On the deepest level (where factors are of type III_1) there are no pure states, so starting with pure states (pretending that factors have type I) is introducing artifacts that are not present on the underlying level. Taking these artifacts as the full truth produces strange things. In particular, whatever is rigorously formulated at that level, is nonrigorous (and indeed meaningless) on the more fundamental level.
 
  • #58
A. Neumaier said:
On the deepest level (where factors are of type III_1) there are no pure states, so starting with pure states (pretending that factors have type I) is introducing artifacts that are not present on the underlying level. Taking these artifacts as the full truth produces strange things. In particular, whatever is rigorously formulated at that level, is nonrigorous (and indeed meaningless) on the more fundamental level.

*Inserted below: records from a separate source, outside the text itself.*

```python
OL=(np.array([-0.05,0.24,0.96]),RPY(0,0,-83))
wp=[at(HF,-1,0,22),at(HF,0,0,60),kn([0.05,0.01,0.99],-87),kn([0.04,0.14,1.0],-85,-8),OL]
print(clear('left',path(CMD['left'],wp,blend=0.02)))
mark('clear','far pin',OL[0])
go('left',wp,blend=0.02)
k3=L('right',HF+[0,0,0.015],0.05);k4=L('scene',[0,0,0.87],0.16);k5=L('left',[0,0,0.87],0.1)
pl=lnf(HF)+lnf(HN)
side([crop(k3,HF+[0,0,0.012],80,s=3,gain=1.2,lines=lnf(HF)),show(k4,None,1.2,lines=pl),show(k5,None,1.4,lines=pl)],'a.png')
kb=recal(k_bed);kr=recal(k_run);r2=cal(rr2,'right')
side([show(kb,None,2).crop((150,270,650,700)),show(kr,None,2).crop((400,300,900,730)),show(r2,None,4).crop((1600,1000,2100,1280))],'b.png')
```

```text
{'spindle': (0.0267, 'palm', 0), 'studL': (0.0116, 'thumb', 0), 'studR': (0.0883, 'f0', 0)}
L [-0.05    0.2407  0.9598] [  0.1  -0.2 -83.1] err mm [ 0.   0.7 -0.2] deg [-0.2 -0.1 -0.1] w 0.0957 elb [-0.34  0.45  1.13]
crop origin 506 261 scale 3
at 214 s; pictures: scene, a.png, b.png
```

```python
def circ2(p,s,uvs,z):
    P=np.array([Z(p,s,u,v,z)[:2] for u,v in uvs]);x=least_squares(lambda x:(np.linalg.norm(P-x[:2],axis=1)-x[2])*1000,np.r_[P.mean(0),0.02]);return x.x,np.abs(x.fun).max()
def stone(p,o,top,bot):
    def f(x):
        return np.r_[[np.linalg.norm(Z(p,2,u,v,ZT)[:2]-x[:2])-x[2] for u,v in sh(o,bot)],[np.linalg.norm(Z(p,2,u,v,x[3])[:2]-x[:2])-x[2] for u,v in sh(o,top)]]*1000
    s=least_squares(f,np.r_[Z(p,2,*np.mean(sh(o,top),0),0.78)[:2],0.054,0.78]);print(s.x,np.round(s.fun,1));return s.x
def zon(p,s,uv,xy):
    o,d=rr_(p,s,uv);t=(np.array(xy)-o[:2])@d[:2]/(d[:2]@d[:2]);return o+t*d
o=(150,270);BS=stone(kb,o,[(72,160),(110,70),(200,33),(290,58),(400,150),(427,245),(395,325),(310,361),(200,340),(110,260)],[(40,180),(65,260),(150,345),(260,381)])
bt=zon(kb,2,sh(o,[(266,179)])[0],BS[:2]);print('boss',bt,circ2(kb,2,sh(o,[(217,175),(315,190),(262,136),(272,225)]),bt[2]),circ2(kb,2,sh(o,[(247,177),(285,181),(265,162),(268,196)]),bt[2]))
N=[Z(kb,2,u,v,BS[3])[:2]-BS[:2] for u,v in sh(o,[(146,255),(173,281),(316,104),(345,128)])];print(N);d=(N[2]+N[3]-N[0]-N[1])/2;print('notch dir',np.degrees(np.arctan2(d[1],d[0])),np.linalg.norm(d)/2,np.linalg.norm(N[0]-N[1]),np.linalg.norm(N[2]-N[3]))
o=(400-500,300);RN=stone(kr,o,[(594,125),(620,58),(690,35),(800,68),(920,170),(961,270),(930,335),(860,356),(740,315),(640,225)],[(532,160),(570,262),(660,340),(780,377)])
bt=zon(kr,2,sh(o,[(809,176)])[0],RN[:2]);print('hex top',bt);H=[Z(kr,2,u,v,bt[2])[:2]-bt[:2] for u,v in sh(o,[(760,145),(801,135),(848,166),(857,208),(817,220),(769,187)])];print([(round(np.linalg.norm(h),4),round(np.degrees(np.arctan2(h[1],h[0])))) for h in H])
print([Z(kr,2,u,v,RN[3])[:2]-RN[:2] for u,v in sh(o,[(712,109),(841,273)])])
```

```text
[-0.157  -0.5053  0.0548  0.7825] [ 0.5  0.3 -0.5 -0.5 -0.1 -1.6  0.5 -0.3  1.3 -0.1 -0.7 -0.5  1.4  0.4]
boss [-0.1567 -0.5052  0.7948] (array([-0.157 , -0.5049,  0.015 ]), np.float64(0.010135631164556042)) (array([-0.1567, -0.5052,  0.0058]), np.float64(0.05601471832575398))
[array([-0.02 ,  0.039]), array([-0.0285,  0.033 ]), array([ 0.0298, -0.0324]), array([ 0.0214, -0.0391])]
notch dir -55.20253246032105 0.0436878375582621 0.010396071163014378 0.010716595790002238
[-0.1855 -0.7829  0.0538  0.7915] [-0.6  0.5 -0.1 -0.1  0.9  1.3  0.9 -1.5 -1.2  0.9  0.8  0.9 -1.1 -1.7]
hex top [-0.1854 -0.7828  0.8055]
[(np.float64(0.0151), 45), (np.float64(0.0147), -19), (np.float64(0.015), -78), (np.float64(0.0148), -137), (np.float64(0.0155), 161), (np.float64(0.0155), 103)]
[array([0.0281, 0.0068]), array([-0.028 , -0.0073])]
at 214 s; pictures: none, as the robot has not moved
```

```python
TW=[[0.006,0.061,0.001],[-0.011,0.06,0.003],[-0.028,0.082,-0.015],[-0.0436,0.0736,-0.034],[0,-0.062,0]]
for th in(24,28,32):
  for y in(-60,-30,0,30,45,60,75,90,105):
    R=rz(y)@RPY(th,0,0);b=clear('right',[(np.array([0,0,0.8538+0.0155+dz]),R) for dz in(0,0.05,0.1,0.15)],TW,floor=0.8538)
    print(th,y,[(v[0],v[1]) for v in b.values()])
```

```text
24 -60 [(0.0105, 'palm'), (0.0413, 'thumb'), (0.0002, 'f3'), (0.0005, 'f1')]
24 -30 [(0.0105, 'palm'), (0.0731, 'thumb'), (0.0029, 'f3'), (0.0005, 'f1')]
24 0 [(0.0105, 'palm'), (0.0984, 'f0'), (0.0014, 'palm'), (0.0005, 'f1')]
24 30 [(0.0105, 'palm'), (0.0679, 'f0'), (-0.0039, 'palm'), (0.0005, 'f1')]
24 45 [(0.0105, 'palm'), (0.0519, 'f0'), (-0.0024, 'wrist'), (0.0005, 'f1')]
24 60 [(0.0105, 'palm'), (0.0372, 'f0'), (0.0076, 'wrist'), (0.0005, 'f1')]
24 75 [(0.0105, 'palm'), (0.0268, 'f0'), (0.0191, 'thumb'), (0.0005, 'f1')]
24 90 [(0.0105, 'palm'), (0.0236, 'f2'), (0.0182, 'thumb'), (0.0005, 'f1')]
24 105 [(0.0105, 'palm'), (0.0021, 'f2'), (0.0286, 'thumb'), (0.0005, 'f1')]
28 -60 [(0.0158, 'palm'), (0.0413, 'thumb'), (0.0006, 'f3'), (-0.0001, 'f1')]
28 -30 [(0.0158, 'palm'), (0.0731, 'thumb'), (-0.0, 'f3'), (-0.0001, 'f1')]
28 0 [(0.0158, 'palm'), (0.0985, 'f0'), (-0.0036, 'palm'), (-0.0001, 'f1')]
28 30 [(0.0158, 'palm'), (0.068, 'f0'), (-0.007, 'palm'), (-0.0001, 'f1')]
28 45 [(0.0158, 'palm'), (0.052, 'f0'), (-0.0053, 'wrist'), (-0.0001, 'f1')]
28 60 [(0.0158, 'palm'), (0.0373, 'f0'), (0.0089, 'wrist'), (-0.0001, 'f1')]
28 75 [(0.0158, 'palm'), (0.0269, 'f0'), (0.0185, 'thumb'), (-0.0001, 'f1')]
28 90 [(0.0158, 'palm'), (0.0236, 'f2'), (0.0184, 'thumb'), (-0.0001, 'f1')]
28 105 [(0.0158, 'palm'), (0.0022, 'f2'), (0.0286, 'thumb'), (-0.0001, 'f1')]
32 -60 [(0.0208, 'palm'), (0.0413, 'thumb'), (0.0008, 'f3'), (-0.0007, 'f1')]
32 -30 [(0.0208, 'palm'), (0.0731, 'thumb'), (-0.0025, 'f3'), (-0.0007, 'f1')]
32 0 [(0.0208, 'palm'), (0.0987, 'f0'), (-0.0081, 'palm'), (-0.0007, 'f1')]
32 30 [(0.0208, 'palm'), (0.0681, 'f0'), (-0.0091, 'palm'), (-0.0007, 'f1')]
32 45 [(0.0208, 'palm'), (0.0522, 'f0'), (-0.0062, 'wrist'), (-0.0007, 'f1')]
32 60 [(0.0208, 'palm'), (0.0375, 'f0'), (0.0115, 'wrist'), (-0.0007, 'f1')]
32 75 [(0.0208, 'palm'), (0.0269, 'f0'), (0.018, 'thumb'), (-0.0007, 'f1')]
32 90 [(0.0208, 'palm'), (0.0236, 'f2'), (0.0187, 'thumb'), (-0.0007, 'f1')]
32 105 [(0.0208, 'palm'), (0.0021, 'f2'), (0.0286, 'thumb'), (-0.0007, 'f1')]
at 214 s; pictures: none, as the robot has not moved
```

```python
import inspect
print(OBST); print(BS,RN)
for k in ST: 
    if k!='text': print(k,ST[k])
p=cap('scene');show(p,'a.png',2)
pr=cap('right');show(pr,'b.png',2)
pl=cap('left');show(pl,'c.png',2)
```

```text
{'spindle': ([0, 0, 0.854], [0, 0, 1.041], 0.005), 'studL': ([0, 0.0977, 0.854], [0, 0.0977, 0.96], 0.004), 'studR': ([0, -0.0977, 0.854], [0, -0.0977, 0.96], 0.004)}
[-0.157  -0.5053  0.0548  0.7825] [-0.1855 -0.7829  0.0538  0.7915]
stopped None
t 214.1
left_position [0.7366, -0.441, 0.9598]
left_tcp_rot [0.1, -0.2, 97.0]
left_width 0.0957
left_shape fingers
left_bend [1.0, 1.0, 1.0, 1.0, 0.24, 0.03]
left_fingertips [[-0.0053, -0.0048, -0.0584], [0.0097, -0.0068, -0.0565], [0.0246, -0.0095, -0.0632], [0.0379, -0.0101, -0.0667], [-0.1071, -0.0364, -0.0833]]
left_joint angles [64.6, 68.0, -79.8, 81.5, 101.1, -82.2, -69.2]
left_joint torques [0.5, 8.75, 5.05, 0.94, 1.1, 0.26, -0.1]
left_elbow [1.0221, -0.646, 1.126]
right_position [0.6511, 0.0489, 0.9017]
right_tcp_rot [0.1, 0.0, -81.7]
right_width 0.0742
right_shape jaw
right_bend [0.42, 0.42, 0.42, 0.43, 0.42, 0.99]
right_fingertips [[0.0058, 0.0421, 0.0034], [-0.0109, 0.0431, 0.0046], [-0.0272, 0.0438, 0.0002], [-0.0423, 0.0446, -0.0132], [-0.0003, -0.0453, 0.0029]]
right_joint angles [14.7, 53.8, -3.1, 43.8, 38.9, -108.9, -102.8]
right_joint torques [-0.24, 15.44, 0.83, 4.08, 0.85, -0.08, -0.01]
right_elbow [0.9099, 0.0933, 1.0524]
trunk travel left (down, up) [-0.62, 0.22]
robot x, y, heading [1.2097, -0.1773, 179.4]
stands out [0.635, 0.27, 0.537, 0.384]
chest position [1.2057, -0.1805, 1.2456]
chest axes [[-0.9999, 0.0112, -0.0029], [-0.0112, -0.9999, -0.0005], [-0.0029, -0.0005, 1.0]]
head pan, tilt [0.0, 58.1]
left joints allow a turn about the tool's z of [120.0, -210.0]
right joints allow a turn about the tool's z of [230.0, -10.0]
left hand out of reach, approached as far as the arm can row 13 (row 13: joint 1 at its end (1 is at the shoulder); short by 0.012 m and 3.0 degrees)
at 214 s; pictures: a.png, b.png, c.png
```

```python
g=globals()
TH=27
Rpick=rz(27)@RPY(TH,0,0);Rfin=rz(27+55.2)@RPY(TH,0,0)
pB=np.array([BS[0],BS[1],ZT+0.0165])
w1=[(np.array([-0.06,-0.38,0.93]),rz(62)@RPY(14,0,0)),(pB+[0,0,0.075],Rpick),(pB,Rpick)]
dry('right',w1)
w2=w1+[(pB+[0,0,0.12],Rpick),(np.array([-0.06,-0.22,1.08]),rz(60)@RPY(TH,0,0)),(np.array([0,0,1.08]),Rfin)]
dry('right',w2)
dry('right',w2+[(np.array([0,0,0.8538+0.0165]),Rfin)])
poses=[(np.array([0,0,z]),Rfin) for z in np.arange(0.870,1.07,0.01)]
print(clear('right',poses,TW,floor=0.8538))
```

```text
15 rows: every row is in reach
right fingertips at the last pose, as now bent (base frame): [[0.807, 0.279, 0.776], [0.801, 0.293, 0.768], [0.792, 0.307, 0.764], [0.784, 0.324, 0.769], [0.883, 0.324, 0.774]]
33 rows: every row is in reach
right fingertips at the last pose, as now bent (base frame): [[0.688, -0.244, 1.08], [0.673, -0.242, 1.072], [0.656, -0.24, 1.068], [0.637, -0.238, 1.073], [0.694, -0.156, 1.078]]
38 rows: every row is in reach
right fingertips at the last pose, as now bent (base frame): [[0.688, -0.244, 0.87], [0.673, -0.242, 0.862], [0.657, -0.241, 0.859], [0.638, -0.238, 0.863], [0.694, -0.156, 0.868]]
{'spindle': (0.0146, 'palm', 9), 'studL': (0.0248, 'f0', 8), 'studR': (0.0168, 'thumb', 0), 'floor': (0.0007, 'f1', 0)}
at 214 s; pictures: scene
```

I disagree, because we can understand mixed states in terms of pure states with uncertainty (or in terms of pure states in which some of the degrees of freedom have been traced out). There is nothing conceptually new about mixed states that changes anything, as far as I can see.
 
  • #59
stevendaryl said:
Understanding is pointless?
I am sorry I can't formulate this any better, but I think at least A. Neumaier understood what I wanted to say. I tried to grasp a little bit of AQFT some years ago, and think I got some intuition, but not sufficient to explain myself clearly.
 
  • #60
stevendaryl said:
I disagree, because we can understand mixed states in terms of pure states with uncertainty (or in terms of pure states in which some of the degrees of freedom have been traced out).
You are thinking only in terms of type I representations (in the classification of von Neumann). For these, which adequately describe the quantum mechanics of finitely many degrees of freedom, your statement is correct. However, the real world is occupied by macroscopic bodies, which need quantum field theory and infinitely many degrees of freedom for their description. Already a laser, which generates the quantum states with which Bell-type experiments are performed, is such a system. Once the number of degrees of freedom is infinite, the other types in von Neumann's classification play a role. In particular, in relativistic QFTs one has always representations of type III_1; see the paper by Yngvason cited in the link given above.
stevendaryl said:
There is nothing conceptually new about mixed states that changes anything, as far as I can see.
Type III_1 representations behave conceptually very differently, as no pure states exist in these representations. In these representations one cannot rigorously argue about states by considering partial traces in nonexistent pure states! This shows that pure states are the result of a major approximating simplification, and not something fundamental.